The Return of the Zimbabwe Dollar – Part 1

The Zimbabwe dollar is currently in a state of suspended animation created by the then Finance Minister, Tendai Biti  in an effort to reign-in inflation that was running at over 79,600,000,000.00% in its final months (14/11/2008). Like an abused and vicious dog that has been chained up, the prospect of letting the Zim-dollar loose on the financial markets is a daunting if not impossible task.

In this set of papers we are examining a possible plan, that could, with the right political motivation, testicular fortitude and nationalist support from the citizens of Zimbabwe inside and outside the country, have half a chance of success. Like all the ideas here at ThinkZim we are not saying that our view is the be all and end all. Others may find merit and perhaps even be able to refine the idea, furthermore  others may challenge our views but what is important is that we get the conversation going.

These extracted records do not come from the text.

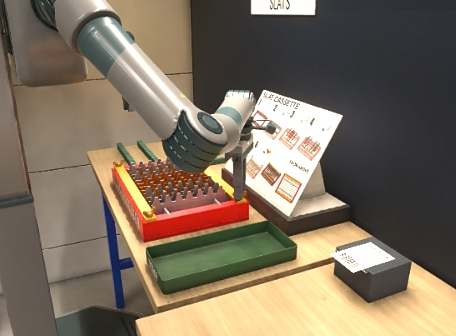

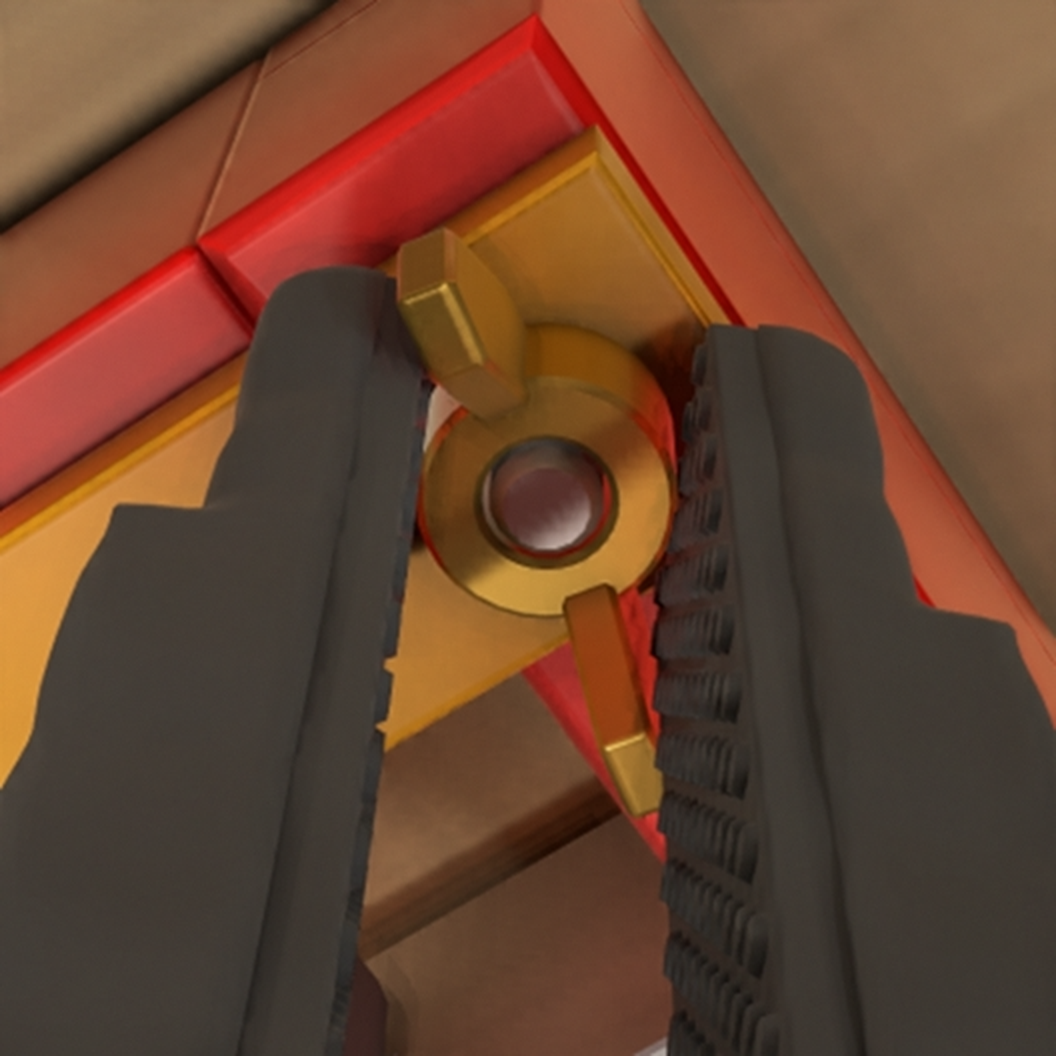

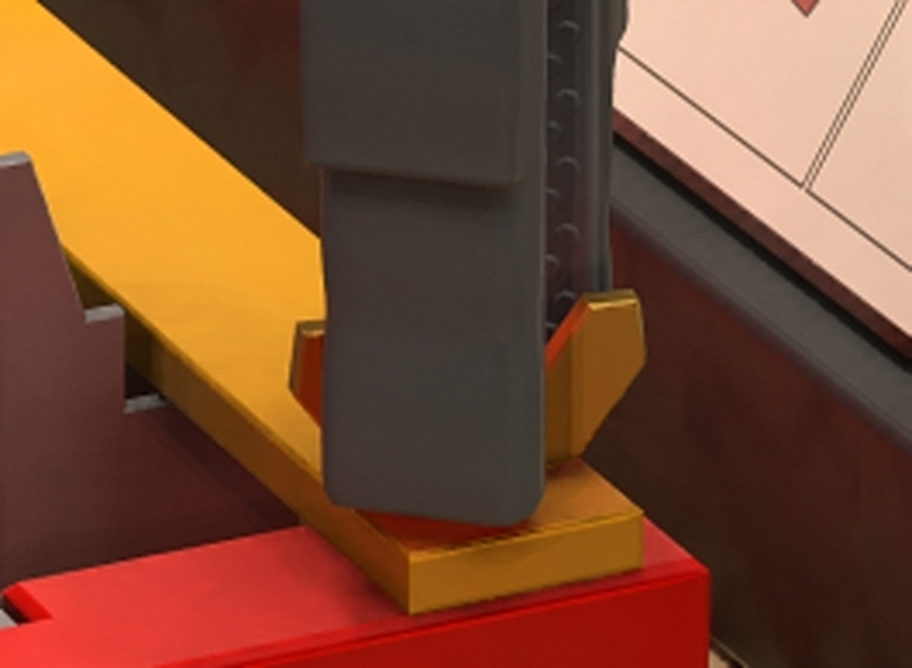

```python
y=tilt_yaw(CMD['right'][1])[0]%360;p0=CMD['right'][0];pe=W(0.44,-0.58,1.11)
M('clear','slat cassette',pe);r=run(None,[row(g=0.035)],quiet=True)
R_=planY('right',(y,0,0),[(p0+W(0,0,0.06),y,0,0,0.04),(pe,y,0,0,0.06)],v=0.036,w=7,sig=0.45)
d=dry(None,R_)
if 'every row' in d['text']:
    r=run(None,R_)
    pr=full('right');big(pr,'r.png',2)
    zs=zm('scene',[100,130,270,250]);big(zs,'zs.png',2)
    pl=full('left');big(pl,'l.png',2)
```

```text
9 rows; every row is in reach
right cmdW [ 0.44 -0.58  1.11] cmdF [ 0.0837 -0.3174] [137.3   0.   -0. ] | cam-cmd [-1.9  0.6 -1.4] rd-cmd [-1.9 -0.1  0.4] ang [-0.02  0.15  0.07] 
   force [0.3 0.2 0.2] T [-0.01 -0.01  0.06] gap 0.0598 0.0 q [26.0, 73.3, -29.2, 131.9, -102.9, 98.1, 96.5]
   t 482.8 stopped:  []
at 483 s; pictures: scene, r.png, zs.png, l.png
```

In order to move forward with the idea we wish to expound upon, one has to consider how the Zim-dollar wound up being a literal car crash of a currency. The causality table below gives a brief timeline of how disaster came about:


Nov 1997 ZANU in a knee jerk reaction orders Government to pay veterans of the Liberation War Z$3,5 billion in reparations (about US$1 billion) which was not budgeted. The War vets compensation triggers Black Friday”, when Zim-dollar plunges a record 72%
1998 Zimbabwe enters the 2nd Congo War on the side of Laurent Kabila, without a plan or a budget at the cost of $1, 5 million a day and over the next three years spent another $1,5 billion on the war
2000 – 2007 (ongoing) Land expropriation program of 4500 farm, decimated grain, beef, dairy, flower production. Also significantly reduced foreign investment confidence resulted in shares being dumped on the Zimbabwe Stock Exchange

In 2016 the appropriation of property is still ongoing. For more info click here

2003 Liquidity crunch and bank closures,
Jan 2005 – May 2007 Printing money to stave of disaster – Gono-nomics (irony following the credit crunch several governments which had denounced Gono, borrowed elements of these policies, but they now call it Quantitative Easing)
Apr 1 2006 2nd Zim-dollar
Aug 1 2008 3rd Zim-dollar, the bearer cheques (The forerunner of the Bond Notes)
Feb 2009 Short-Term Economic Recovery Program (STERP), the government consented to transactions in foreign currency and to the full dollarization of Zimbabwe, as a way of controlling inflation.
April 12, 2009 Zimbabwe dollar suspended as legal tender
March 2015 Cash US dollar shortages start to become apparent and economy starts to overheat again.


So how is the Zimbabwean Economy Constituted…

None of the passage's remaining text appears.